Махмуд, огорченный своей первой ссорой с подругой, думал, что не сможет с должным чувством прочесть свои стихи, призывающие к битве против Византии. Оказалось, что ссора не помешала пылу чтения, а придала ему большую силу.

Джелладин, обдумывая стихи, смотрел в пол. Кади Ахмет улыбался, щекоча рыжей бородой свой нос. Он сказал:

– Мило. Очень мило. Мне представилось, что это стихи не об усмирении Византии, а о важности усмирения возлюбленной. И не лучше ли отбросить Византию и оставить возлюбленную, которой у тебя, Махмуд, еще нет, но которая придет, если ты будешь по-прежнему с таким совершенством сочинять. Что же касается халифа, то ему теперь не до стихов.
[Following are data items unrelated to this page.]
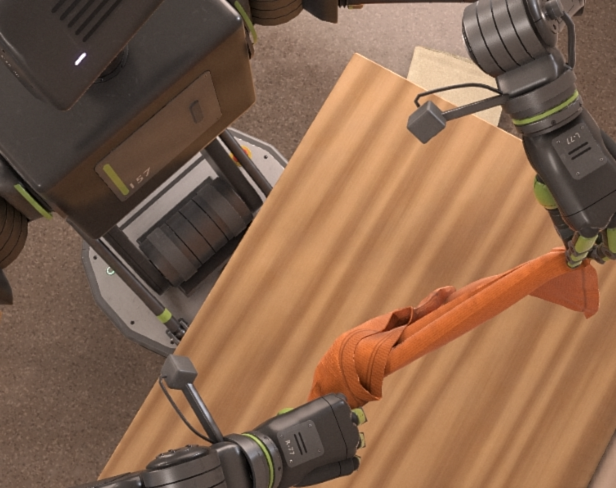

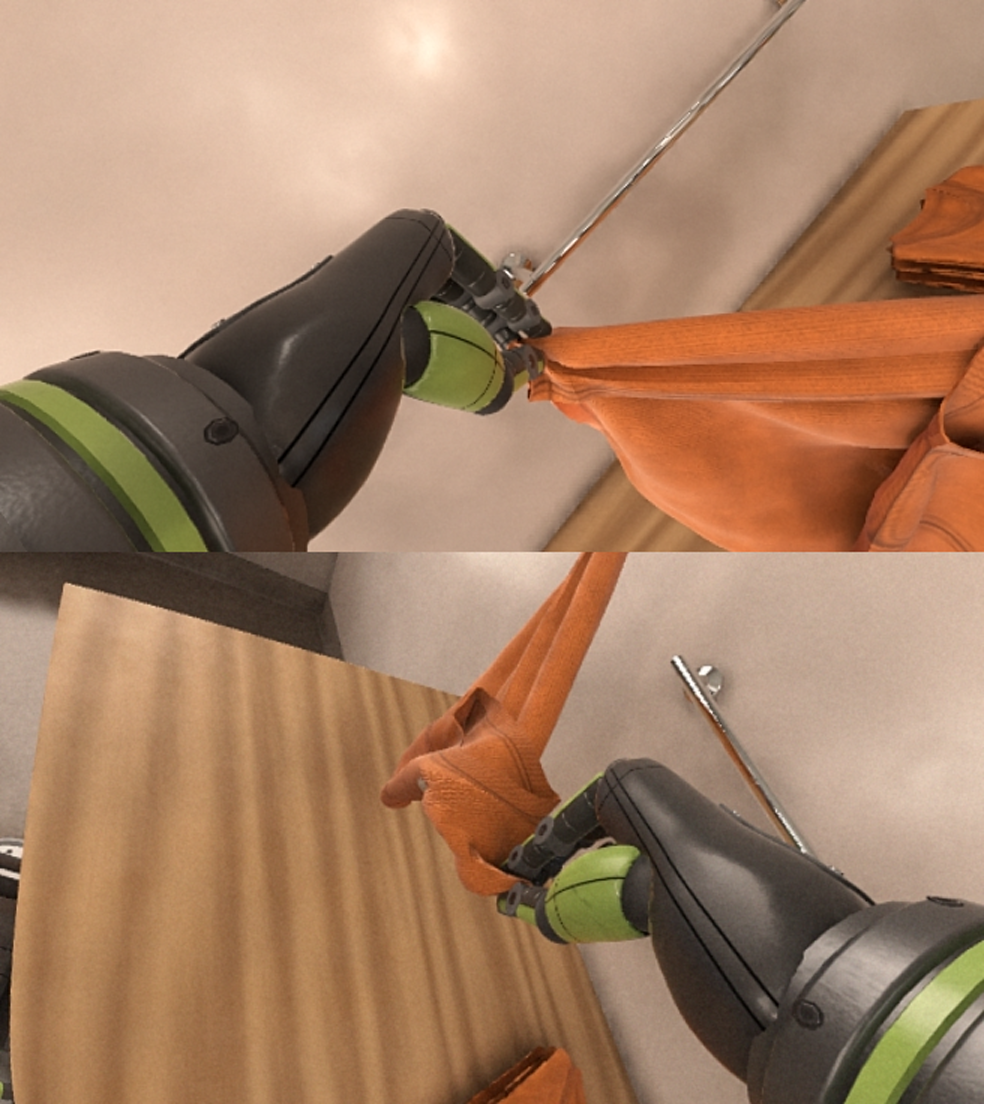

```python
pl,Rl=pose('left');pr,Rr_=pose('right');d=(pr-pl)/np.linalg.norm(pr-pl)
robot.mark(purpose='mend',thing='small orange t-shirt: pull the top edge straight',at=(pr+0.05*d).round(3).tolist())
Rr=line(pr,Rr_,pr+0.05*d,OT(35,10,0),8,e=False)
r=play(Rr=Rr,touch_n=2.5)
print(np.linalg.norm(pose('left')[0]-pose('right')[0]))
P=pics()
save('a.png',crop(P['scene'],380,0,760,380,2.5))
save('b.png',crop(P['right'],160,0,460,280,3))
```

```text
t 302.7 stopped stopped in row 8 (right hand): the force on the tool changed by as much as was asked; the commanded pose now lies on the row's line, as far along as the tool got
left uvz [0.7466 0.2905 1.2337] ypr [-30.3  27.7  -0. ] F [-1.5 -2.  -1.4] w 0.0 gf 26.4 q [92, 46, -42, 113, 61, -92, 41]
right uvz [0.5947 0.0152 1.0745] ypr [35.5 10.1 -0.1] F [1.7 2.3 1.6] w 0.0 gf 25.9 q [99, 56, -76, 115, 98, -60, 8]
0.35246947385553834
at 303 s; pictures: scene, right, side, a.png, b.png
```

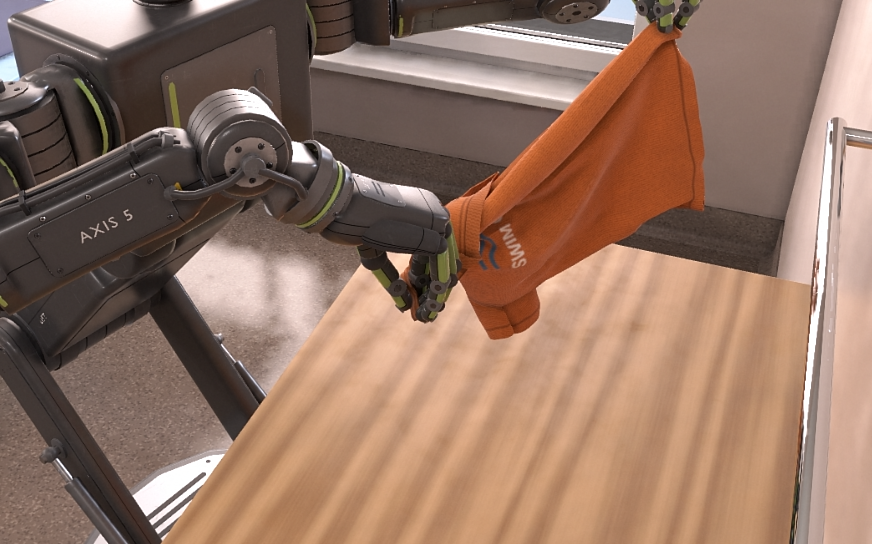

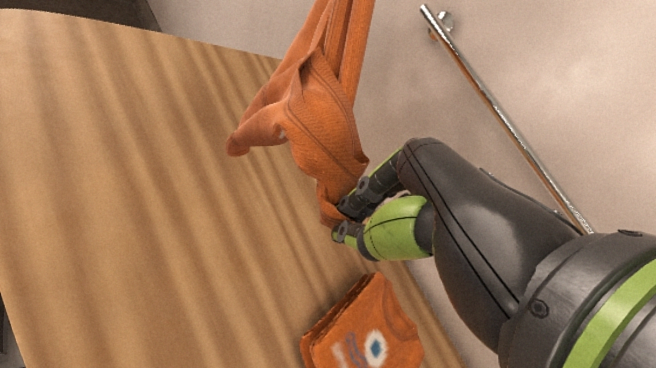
Эдесса!.. Святыня!. У халифа, насколько мне сейчас известно, слабый и частый пульс, и, кроме того, хадиф жалуется, – да будет благословенно имя его! – что его мучают мурашки на спине и зуд в пятках. По-моему, он чересчур много кушает дынь, а дыни к весне, уже теряя свою целебность, вызывают лихорадку.
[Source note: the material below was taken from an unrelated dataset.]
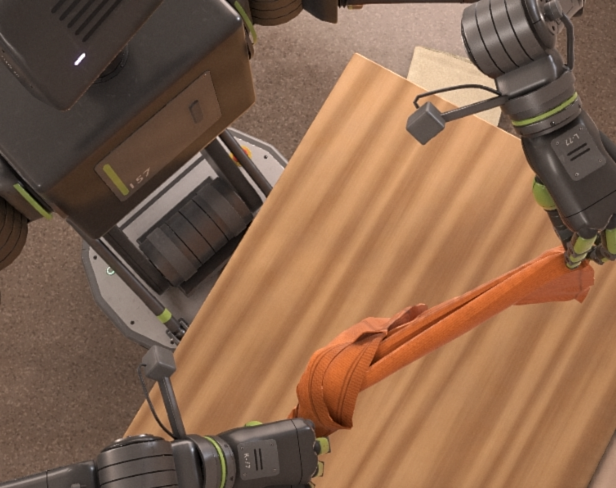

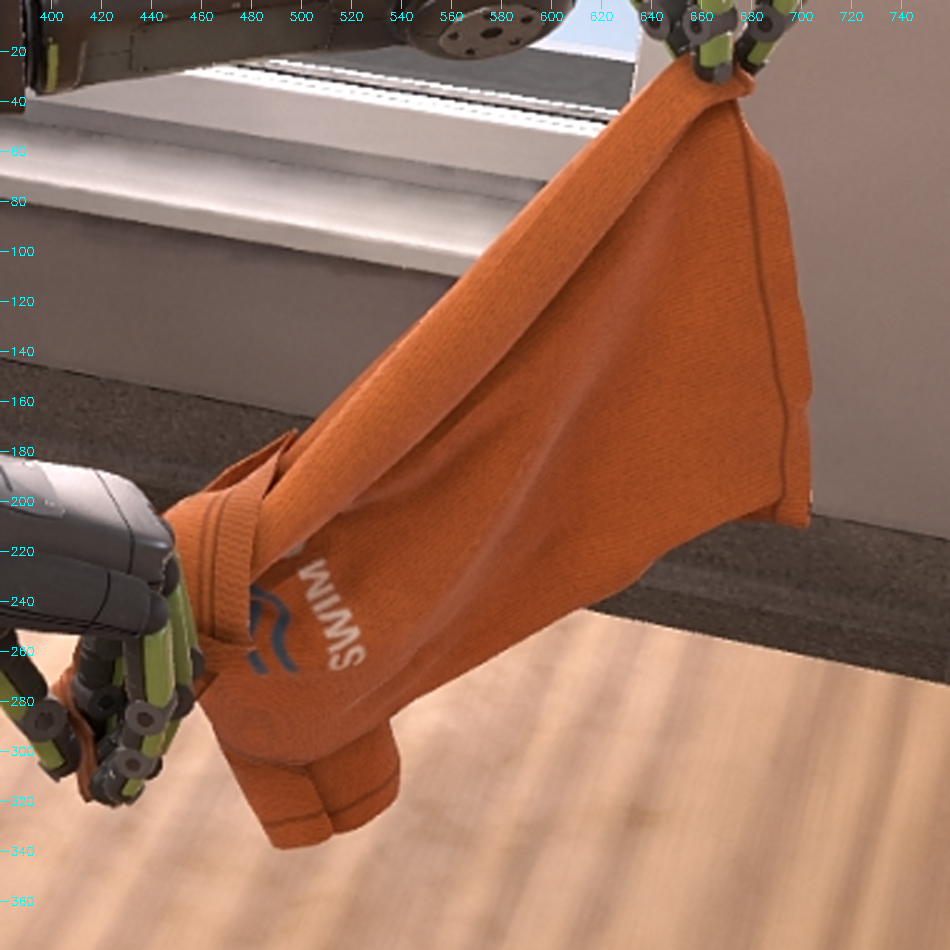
– Беззаконно так низко говорить о халифе! – торжественно провозгласил Джелладин своим воспитывающим голосом, один звук которого напоминал формат какой-то толстой книги законов. Даже в обсуждении болезни халифа должна проявляться сдержанность.

Он встал.

– Махмуд, при случае я сообщу твои стихи визирю. Я их запомнил, у меня отличная память. Тебе нужно, правда, внести кое-какие вставки, необходимые с точки зрения Закона. Зайди ко мне завтра, я тебе их сообщу. Возможно, стихи твои визирь передаст халифу. Другого пути нет. Стихи, как и тексты Закона, идут по соответствующим ступенькам.

Махмуд сказал:

– Я хотел спросить еще: что такое эдесская святыня и как могло случиться, что мусульмане и христиане чтут ее равно?

Джелладин, остановившись в дверях, сказал:

– Предание, которое скоро халиф введет в форму Закона. На эту тему я рассчитываю сказать длинную речь в совете, созываемом визирем.
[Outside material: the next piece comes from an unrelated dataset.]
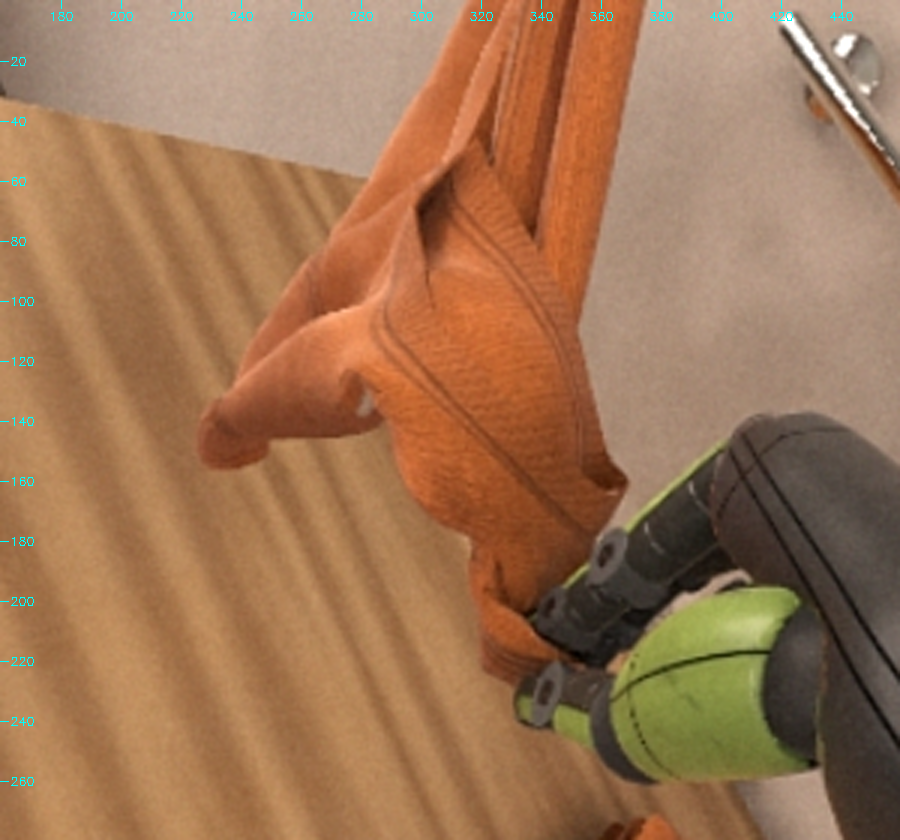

– Вернее сказать, предрассудок, – проговорил кади Ахмет. – Один из обаятельных предрассудков, которые так любит человечество. Чудо. Будучи мусульманином и кади, я допускаю чудеса. С ними легче жить. И потому чудес на земле много. Не удивляйся, Махмуд, нерукотворному убрусу, или мандилии, как называют эту картину византийцы. Я слышал, например, что в Индии на скале имеется отпечаток ступни некоего пророка Будды. Отпечаток этот цел и поныне.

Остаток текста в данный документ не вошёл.